Callum relaxed and grinned before stating, “Perfect.”
And they were perfect. Not just their play, which happened as frequently as he could manage and Sonia always greeted it with eagerness, but everything that was them was perfect.
They settled in a rhythm of life that pleased Callum very much.
He allowed her to go to Clear for two or three hours a day but kept her close any other time. Mostly in his lap, liking her near, liking her scent. The sound of her steady breathing. The sight of her elegant profile if he just twisted his neck to look at it. Her sweet ass snug in his lap, his chain within reach so he could toy with the charm she loved so much and he could have the physical reminder of their bond in his fingers.
She didn’t mind this, had settled into it nicely, in fact. As her reward, he often allowed her to do things around the house or go shopping with his mother or, if they were at the mansion, to wander freely so she could talk to and get to know her wolves. This last he’d noted, as Sonia was very sociable and sweet, she’d charmed the lot of them as Callum knew she would do.
She would often stiffen and inform him of what displeased her (or not, depending) but she was Sonia. That was her way.
They did not fight as they did in the beginning. She had clearly accepted her destiny, in fact, she’d embraced it.
Ryon’s eyebrows went up, taking Callum out of his thoughts when he enquired, “You’re certain?”
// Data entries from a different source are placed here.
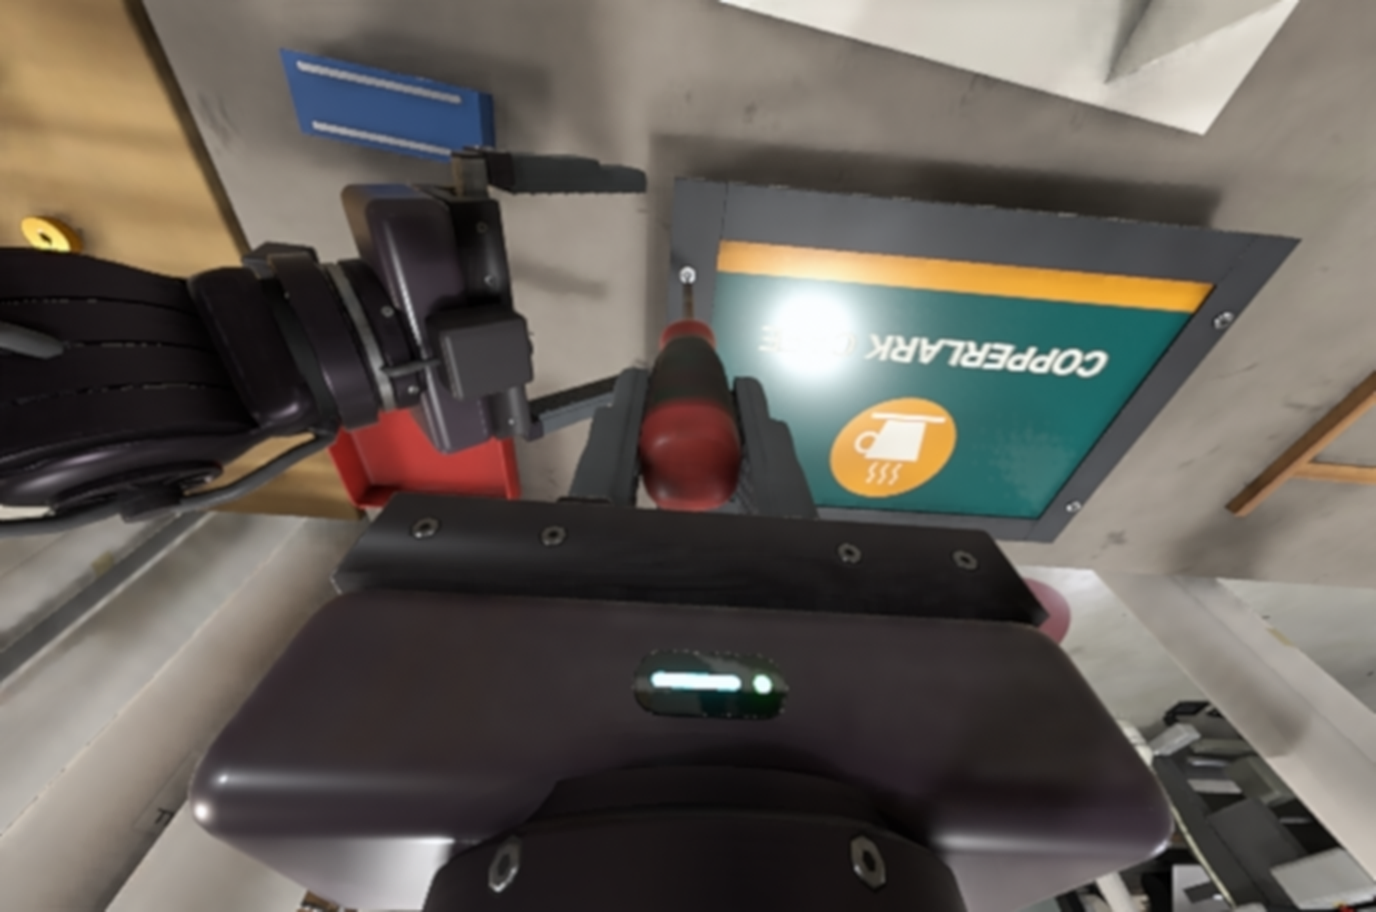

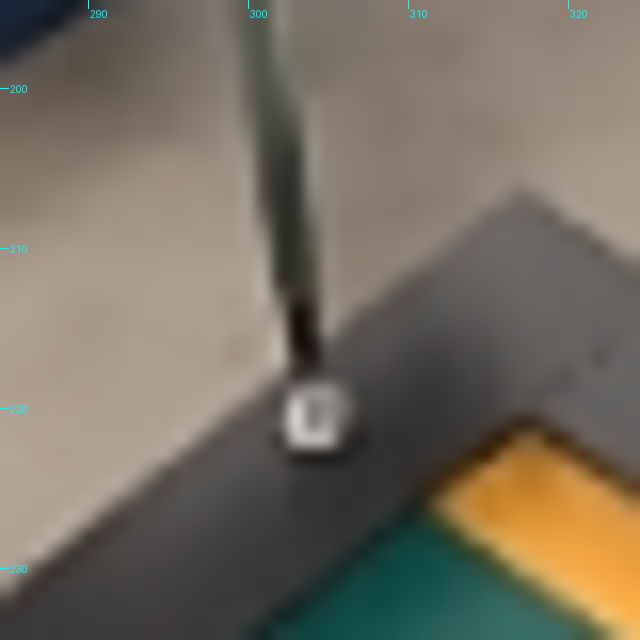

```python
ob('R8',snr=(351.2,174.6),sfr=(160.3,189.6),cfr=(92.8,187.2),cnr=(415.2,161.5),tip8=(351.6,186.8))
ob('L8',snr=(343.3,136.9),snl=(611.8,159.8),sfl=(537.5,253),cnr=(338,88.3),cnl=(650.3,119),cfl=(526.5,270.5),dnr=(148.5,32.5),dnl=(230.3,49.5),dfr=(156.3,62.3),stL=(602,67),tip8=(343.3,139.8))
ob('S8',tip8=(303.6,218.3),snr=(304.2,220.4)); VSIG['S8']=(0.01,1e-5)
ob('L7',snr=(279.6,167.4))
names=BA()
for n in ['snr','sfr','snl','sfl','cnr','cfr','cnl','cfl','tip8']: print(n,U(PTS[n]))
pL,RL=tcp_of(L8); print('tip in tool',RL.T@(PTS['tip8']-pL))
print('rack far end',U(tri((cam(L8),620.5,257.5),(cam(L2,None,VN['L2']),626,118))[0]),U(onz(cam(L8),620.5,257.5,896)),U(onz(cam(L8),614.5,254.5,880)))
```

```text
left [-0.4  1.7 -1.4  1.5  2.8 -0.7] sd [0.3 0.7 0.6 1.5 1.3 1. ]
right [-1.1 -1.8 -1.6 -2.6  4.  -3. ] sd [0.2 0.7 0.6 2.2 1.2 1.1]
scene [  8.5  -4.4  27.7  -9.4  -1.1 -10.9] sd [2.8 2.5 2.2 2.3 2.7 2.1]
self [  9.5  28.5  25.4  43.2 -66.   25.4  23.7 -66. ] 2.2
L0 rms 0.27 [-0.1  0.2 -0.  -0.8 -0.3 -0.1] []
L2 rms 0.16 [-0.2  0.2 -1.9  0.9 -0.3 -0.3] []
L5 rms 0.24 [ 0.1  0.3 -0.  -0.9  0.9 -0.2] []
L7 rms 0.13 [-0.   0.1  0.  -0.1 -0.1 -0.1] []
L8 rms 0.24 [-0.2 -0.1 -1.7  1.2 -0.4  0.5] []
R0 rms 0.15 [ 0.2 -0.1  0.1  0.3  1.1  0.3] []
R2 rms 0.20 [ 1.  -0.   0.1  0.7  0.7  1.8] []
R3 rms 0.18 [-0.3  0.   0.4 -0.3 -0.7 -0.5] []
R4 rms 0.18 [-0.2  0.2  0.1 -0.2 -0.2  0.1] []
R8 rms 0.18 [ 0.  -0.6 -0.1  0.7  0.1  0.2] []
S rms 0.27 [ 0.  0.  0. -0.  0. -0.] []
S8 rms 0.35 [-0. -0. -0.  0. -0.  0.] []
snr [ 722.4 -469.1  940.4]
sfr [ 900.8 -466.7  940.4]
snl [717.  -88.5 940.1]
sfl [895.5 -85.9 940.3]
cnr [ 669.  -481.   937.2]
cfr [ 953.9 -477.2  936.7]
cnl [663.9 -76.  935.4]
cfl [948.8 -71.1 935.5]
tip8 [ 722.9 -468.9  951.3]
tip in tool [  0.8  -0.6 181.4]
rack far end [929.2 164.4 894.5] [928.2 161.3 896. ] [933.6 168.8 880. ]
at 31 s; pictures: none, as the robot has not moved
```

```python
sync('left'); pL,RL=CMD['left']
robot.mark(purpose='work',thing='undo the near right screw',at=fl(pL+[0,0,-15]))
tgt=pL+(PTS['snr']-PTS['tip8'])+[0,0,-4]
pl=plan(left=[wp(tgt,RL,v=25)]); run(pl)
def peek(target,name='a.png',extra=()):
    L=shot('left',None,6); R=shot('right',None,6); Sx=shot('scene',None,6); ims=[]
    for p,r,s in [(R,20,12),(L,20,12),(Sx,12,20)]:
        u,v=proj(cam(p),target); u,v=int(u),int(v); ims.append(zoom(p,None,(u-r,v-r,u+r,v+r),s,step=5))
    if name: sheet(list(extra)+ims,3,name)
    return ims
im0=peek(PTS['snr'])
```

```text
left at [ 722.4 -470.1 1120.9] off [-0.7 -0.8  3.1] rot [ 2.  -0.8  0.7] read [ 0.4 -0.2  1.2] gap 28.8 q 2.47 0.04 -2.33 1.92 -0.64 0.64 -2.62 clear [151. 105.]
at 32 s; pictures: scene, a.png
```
Callum turned fully to Ryon and demanded, “What are you driving at?”
Ryon blew out a sigh and noted, “Regardless of her heightened abilities, she’s still human.”
“Yes, Ry, she’s still human,” Callum remarked with strained patience.
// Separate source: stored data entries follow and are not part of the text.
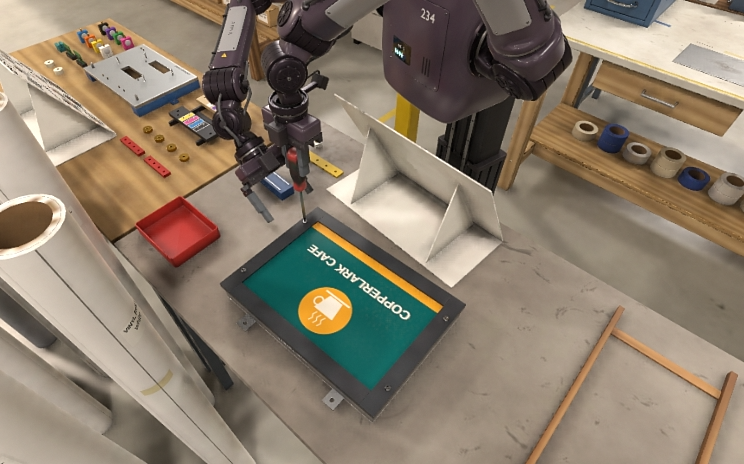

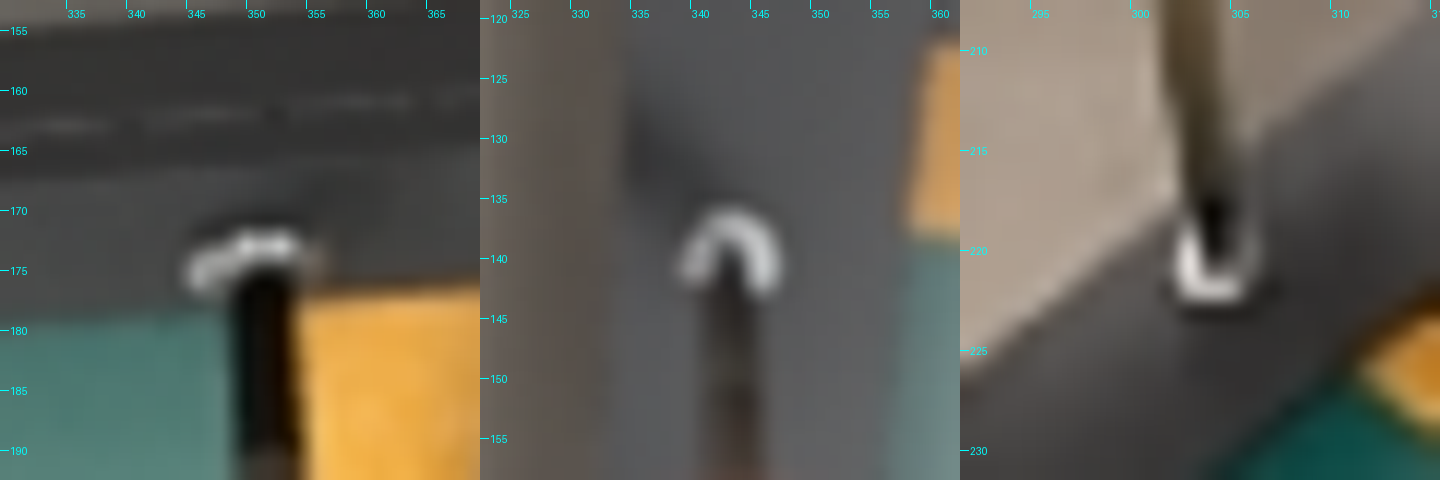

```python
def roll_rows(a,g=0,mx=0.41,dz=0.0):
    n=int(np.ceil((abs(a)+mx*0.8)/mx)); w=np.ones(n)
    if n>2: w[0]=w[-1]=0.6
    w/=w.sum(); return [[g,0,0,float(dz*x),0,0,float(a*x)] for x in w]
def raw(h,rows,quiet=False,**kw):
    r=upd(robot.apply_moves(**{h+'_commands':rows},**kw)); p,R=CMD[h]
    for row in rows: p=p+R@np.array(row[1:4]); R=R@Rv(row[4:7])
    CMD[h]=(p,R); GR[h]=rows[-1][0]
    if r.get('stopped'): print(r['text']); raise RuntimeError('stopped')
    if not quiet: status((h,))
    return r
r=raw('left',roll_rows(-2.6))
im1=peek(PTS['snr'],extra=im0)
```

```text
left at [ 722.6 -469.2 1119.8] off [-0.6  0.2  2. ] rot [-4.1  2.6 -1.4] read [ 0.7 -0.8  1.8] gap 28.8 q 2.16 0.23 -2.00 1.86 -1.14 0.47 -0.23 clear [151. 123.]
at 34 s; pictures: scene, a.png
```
“And female humans are not like she-wolves.”
“No, they aren’t.” Although Sonia, Callum thought, in many ways very much was.
“Cal,” Ryon went on patiently, “ours is a whole other world for her. A different culture, all of it but mostly the way a male is with his mate, what he expects of her. I’ve been watching Sonia, she’s settled quickly, too quickly. It’s strange for a human and it makes me uncomfortable.”
Callum felt his gut get tight. “What makes me uncomfortable is you watching her.”
Ryon’s body went visibly solid and his voice was threaded with angry affront when he whispered, “You insult me, my king.”
Callum studied his cousin then he reminded him, “She’s my mate.”
“Understood,” Ryon replied, “more than probably you know.”
“What does that mean?”
“That means we’ve grown up together, closer than brothers and I’ve wanted this for you for over three hundred years,” Ryon clipped. “And I don’t want you to f**k it up.”
Suddenly angry at Ryon’s unwelcome and unfathomable implication, Callum leaned in and declared, “I’m not f**king it up.”